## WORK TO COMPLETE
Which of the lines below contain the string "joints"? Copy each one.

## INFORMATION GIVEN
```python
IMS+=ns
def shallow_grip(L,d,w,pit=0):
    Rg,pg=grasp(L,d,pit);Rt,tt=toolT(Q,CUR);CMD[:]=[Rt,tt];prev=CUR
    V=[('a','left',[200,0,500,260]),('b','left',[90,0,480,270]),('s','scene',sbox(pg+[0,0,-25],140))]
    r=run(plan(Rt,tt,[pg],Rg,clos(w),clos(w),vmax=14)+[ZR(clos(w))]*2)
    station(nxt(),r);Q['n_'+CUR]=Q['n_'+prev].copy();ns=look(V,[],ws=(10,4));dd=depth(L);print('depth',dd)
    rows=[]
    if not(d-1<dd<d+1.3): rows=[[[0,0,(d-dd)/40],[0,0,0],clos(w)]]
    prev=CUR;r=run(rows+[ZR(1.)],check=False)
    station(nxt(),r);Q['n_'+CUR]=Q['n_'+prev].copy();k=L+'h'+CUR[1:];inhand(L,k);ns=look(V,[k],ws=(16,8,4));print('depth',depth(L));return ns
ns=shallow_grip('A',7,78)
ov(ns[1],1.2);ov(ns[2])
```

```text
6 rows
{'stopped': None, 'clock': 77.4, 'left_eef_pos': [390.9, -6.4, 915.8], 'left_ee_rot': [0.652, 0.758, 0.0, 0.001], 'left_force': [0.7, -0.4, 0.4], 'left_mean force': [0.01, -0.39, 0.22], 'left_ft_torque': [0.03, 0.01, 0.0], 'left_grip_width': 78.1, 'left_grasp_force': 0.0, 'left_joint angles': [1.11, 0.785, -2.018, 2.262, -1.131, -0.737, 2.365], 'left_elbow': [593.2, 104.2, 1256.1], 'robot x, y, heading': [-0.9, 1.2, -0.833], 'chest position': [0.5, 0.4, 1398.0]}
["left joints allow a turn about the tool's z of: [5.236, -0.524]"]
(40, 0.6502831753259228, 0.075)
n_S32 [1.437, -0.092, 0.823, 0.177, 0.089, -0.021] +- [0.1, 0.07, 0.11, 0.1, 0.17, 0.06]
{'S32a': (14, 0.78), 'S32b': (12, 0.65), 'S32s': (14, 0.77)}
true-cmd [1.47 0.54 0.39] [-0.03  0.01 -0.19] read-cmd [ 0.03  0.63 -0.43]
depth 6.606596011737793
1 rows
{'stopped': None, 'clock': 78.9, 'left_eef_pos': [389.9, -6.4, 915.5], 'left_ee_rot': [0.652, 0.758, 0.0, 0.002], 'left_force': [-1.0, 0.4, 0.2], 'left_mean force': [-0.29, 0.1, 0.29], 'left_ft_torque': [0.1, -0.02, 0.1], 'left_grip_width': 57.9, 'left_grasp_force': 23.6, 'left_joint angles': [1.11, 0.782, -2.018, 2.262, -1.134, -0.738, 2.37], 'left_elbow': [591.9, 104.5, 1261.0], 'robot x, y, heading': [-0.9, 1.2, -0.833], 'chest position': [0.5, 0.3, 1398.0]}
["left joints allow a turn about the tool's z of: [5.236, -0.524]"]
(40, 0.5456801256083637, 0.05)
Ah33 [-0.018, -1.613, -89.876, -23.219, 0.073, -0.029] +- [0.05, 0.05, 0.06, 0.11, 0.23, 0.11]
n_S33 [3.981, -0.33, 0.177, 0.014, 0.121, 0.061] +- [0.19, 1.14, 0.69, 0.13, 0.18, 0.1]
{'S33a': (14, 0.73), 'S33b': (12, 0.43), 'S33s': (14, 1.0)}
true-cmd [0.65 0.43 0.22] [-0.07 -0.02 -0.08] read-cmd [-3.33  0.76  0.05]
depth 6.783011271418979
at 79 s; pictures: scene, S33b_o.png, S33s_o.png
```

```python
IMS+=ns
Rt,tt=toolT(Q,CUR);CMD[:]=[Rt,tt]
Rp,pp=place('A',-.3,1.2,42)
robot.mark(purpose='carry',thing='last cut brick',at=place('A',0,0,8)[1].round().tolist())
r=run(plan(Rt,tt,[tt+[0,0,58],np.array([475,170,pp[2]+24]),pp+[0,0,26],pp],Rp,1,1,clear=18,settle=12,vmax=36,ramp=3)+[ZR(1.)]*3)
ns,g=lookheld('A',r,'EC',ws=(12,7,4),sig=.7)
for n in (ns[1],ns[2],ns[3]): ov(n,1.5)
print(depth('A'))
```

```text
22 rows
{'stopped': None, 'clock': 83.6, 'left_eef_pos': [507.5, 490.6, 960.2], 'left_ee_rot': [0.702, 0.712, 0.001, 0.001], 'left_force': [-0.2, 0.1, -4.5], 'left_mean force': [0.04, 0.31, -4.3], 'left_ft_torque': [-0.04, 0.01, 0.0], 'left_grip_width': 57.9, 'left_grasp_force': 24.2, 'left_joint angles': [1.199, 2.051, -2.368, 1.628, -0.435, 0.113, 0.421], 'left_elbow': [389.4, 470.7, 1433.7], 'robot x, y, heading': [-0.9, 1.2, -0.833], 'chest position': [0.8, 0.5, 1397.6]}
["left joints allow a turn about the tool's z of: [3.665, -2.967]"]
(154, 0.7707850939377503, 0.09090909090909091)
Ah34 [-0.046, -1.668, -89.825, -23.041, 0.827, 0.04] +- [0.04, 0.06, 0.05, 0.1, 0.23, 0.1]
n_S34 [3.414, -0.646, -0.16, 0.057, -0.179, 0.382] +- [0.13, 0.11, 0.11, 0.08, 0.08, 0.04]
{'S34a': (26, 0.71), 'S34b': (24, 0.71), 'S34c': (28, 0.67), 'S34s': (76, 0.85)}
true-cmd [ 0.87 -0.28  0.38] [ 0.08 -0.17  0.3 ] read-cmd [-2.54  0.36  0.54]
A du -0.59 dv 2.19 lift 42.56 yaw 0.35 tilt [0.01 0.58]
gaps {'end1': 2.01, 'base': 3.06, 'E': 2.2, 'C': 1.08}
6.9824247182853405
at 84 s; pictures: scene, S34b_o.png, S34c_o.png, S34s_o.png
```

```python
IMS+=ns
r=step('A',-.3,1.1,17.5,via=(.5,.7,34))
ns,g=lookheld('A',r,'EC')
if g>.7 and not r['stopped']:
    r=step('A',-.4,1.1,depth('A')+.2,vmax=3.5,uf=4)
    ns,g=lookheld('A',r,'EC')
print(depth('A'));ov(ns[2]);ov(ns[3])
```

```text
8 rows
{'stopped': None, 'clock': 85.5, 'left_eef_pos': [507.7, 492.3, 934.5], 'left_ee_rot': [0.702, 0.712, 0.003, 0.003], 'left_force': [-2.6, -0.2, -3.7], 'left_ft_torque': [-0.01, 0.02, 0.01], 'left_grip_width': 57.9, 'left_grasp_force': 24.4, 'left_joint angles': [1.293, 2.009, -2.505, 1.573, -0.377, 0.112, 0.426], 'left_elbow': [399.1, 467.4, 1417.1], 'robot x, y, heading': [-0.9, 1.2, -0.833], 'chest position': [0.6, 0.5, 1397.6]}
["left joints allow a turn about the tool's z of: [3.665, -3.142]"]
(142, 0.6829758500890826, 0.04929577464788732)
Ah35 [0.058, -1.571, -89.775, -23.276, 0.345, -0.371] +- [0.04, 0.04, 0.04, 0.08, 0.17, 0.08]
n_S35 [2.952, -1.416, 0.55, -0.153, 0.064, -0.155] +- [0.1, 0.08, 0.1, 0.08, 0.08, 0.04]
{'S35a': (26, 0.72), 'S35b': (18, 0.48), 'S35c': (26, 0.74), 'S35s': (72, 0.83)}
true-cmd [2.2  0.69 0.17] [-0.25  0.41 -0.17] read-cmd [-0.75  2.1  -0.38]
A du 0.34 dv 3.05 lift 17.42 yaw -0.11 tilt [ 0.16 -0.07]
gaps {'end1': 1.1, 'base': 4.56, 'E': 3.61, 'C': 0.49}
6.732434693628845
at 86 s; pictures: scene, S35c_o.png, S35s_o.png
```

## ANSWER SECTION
["left joints allow a turn about the tool's z of: [5.236, -0.524]"]
["left joints allow a turn about the tool's z of: [5.236, -0.524]"]
["left joints allow a turn about the tool's z of: [3.665, -2.967]"]
["left joints allow a turn about the tool's z of: [3.665, -3.142]"]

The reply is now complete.